First performed in Paris in 1748, Rameau's Zaïs has not been heard complete in the UK until now. Its revival forms part of the Rameau Project, a collaboration between the Orchestra of the Age of Enlightenment and Oxford University, headed by the conductor-musicologist Jonathan Williams, which aims to re-examine the composer's relatively neglected output and to produce new editions of a number of his scores.
Zaïs, however, proves to be a difficult piece in some respects. An exercise in pastoral, its subject pre-empts both Mozart's Così fan tutte and Die Zauberflöte. Zaïs, king of the sylphs, posing as a shepherd and enamoured of the mortal shepherdess Zélidie, is ordered by the god of love to test her fidelity and so disguises himself as his best friend, Cindor, in an attempt to seduce her.
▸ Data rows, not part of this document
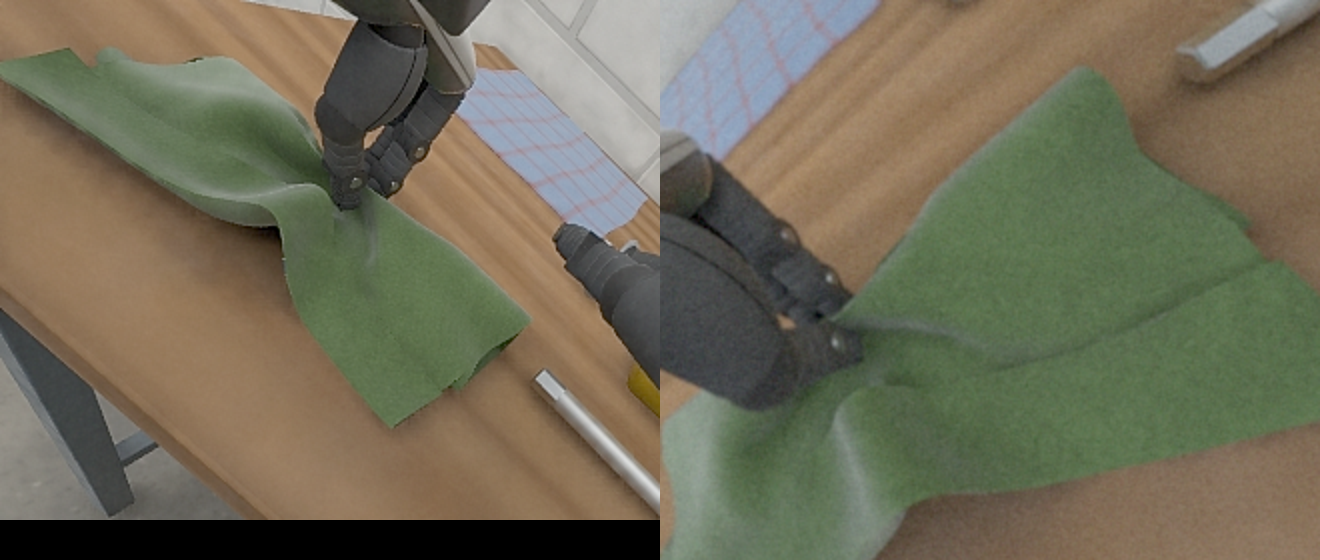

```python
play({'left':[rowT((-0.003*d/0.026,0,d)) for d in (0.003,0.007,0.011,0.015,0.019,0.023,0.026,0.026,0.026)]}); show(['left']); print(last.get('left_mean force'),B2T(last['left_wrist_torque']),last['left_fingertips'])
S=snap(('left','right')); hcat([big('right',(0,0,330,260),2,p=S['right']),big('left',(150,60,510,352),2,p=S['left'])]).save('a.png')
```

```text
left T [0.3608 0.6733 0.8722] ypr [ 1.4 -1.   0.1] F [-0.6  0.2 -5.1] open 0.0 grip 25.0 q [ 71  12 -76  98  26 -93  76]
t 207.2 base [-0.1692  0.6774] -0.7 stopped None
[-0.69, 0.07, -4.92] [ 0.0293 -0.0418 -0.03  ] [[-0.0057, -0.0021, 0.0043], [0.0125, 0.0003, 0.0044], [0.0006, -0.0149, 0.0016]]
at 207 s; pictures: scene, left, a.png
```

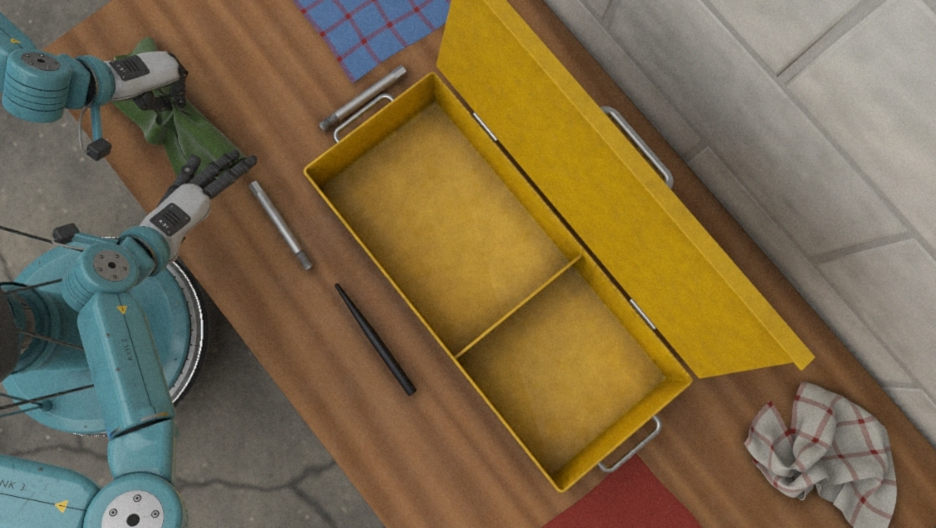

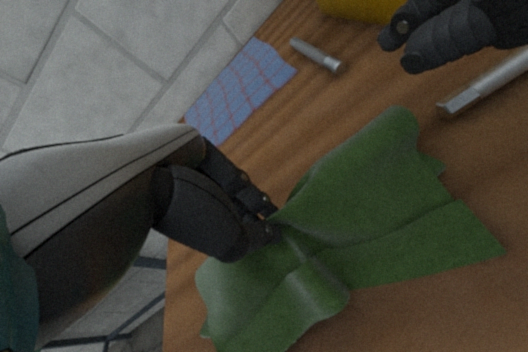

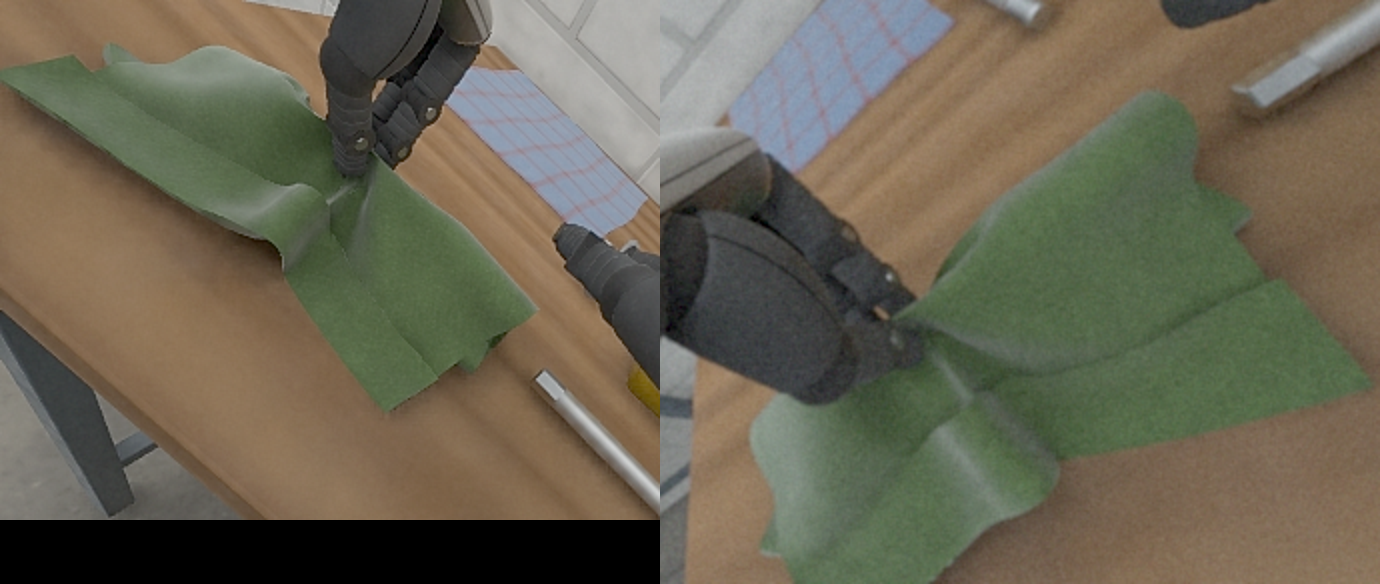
Masonic imagery underscores the ordeals that follow, but there's no attempt to question the narrative's morality, and unusually for Rameau, often a great psychologist, the characters are ciphers. His interest is primarily in the underlying metaphysics. The extraordinary overture, in which music itself seems to coalesce out of rhythmic dislocation, depicts the emergence of the primary elements from chaos, and the subsequent prologue finds Oromazès, king of the spirits, creating the world. It's one of the great sequences of 18th-century music, but the opera that follows never equals it in inspiration.
It was finely done here, with wonderfully idiomatic conducting from Williams and playing and choral singing of great verve from the OAE and the Choir of the Enlightenment. The classy cast included Jeremy Budd's elegant if occasionally effortful Zaïs, Louise Alder's refined Zélidie and a star turn from Ashley Riches as the worldly-wise Cindor. The dances, crucial to Rameau's sense of total theatre, were exquisitely choreographed in 18th-century style by Edith Lalonger, and ravishingly performed by Les Plaisirs des Nations.